IF I had anything to do with the formulation of a policy on Pakistan, I would have sent a goodwill mission to Islamabad soon after the elections.

For the first time, after many years, democratic forces have emerged victorious and that is a great achievement in a country which was tightly controlled by the military. It was a limited democracy, but a democracy nonetheless.

New Delhi could have sent at least a team of artists, academicians, writers and the likes to meet their counterparts across the border. Their interaction might have thrown up new ideas and suggested a different approach. One such busload went to Lahore when the then Prime Minister Atal Behari Vajpayee visited Pakistan and changed the atmosphere for some time.

‘Composite dialogue’ and ‘confidence-building measures’ are overused phrases that have come in handy for rulers on both sides. But they have not changed the status quo. Governments in New Delhi and Islamabad are scared or too confused to take steps to sort out even a minor dispute like that over the Sir Creek in the backwaters of Gujarat.
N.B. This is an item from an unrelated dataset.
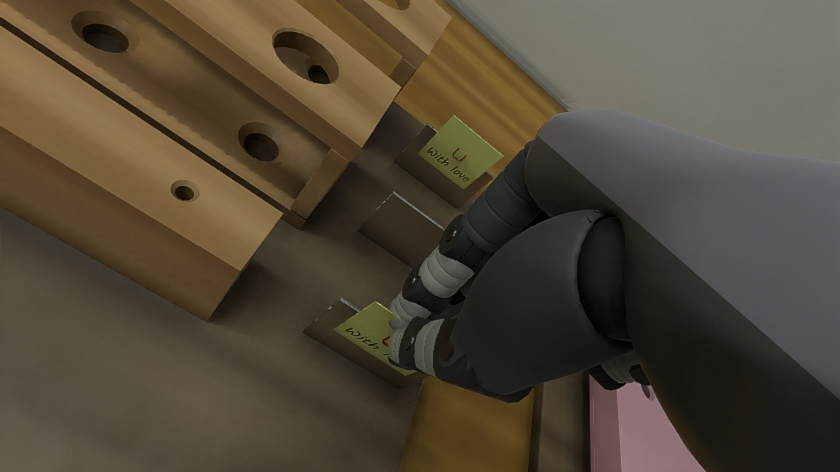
Yet, all concede that there is no better time than the present to seek a solution to the problems souring relations between the two countries. Nawaz Sharif, Asif Ali Zardari, Asfandyar Wali Khan and Fazlur Rehman are comparatively the most liberal elements in Pakistan that New Delhi can assemble to do business with. All four want good relations with India and have said so on record. The atmosphere is also congenial with practically no tension between the two countries.

Still, there are some real problems hampering result-oriented talks. India has to go through fresh elections. A new Lok Sabha is due for constitution by May 2009. Naturally, the present government cannot bind the next formation to anything new without a public debate and without the approval of the opposition parties. For example, the Kashmir problem cannot be settled by the present government, however close the interlocutors behind the scenes may be.
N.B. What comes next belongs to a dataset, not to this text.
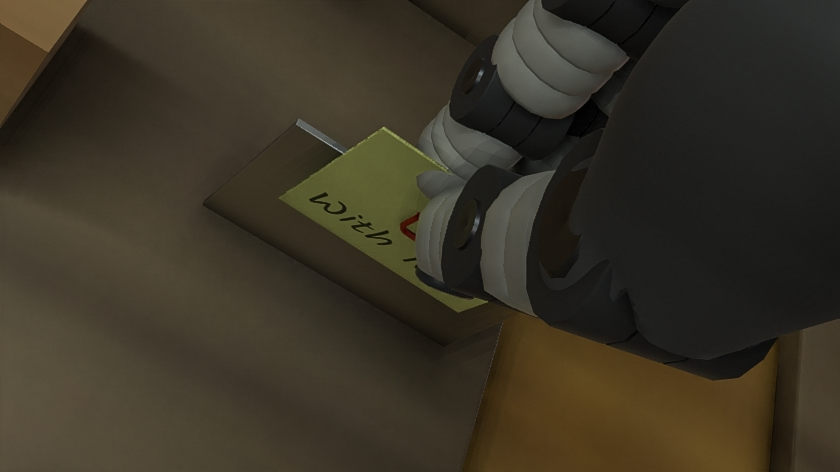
On the other hand, the Yusuf Raza Gilani government is still to settle down. The coalition is going through spasms of uncertainty. There is a host of domestic problems which the two key leaders have to tackle. Their plate is too full to take on problems relating to India.

The core issues will have to wait. Nawaz Sharif’s statement that trade and business will have to progress in proportion to the advance made on Kashmir may prove to be a spanner. Suppose Kashmir proves to be intractable, as has been found so far, does it mean that there should be no trade or business? The two have to be separated.
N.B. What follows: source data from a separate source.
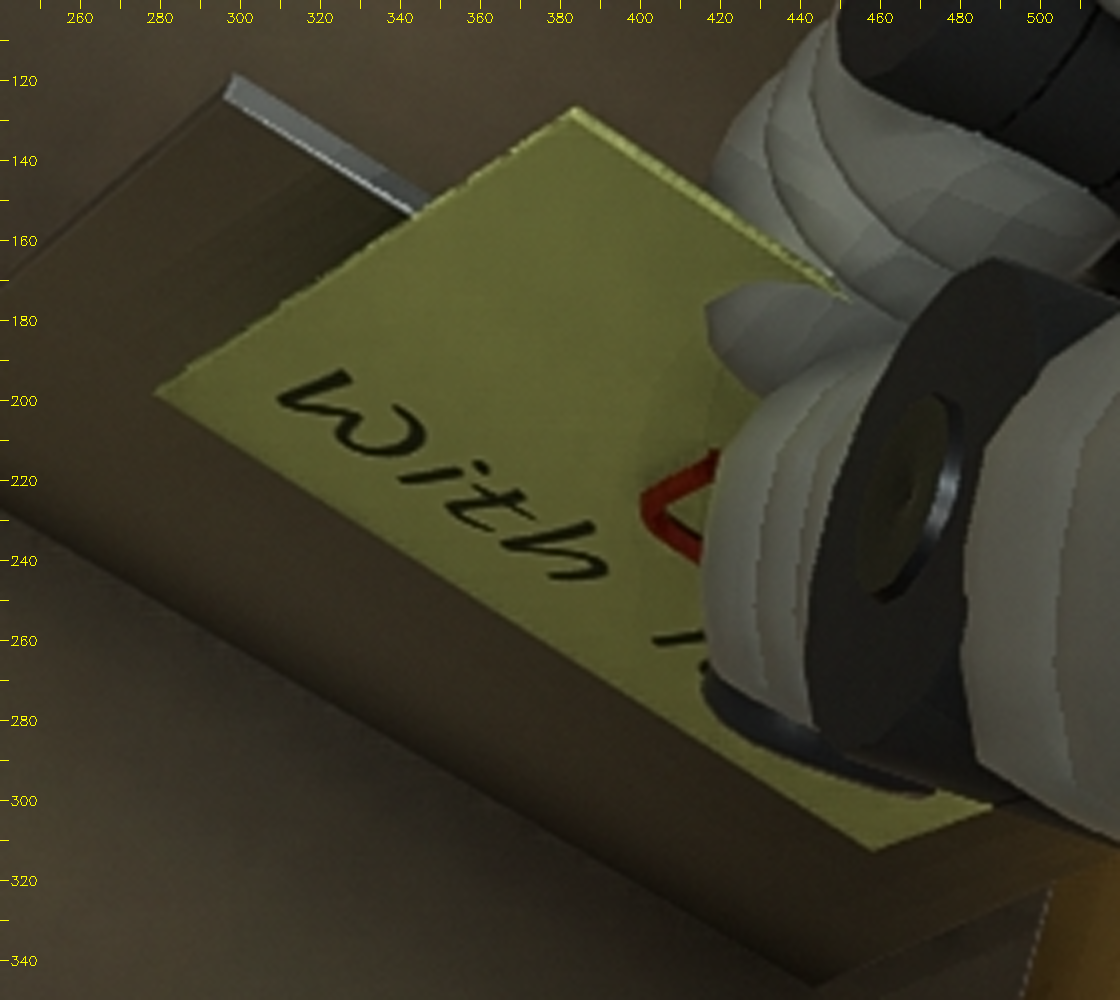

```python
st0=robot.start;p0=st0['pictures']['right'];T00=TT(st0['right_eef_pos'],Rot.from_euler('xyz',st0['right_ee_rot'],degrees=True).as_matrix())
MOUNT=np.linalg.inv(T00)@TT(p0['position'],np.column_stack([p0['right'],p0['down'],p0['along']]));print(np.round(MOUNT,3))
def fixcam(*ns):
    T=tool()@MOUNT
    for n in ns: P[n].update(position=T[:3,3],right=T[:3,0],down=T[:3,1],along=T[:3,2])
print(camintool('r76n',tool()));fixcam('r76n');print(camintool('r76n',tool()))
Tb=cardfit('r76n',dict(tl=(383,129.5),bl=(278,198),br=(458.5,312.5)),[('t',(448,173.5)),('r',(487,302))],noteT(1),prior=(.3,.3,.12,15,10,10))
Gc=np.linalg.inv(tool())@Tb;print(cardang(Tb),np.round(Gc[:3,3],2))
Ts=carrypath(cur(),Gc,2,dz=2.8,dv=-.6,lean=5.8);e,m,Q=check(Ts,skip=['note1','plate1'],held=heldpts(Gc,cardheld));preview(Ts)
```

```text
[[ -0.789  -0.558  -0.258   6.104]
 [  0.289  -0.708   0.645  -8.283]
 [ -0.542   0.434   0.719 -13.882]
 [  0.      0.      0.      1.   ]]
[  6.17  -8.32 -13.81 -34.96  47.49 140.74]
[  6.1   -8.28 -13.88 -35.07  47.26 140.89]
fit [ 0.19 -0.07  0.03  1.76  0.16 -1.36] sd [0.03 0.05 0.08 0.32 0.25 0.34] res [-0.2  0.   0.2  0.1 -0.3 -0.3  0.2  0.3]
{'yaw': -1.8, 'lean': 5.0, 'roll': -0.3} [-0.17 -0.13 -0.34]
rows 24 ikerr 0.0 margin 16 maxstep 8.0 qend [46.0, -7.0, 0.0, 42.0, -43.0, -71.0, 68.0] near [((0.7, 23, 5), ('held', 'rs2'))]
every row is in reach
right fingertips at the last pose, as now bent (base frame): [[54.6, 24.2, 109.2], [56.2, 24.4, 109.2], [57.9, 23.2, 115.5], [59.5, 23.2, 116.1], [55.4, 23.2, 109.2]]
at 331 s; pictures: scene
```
The real problems are economic in nature. They can change the course of history. Kashmir or Kargil are emotional issues and they do not lessen the misery of poverty and deprivation in the two countries. True, Kashmir has to be settled but some more time would not matter when we have been grappling with it for the last six decades. Pakistan’s fear is that the rivers allotted to it under the Indus Water Treaty rise from Kashmir and India may divert them. The treaty has served both countries well. But there can be a mechanism where all six rivers are controlled by both countries. Prime Minister Manmohan Singh said some time ago that India was ready to accommodate Pakistan on the river waters.

From whichever point the Gilani government may start, it would have to take the economic route. Disputes or religiosity cannot engage people who want bread. They are not anti-India, but anti-feudal. Economic cooperation with India gives rise to new hopes. People-to-people contact is a means, not an end by itself. The ultimate goal is the uplifting of the common man from the dire conditions he faces.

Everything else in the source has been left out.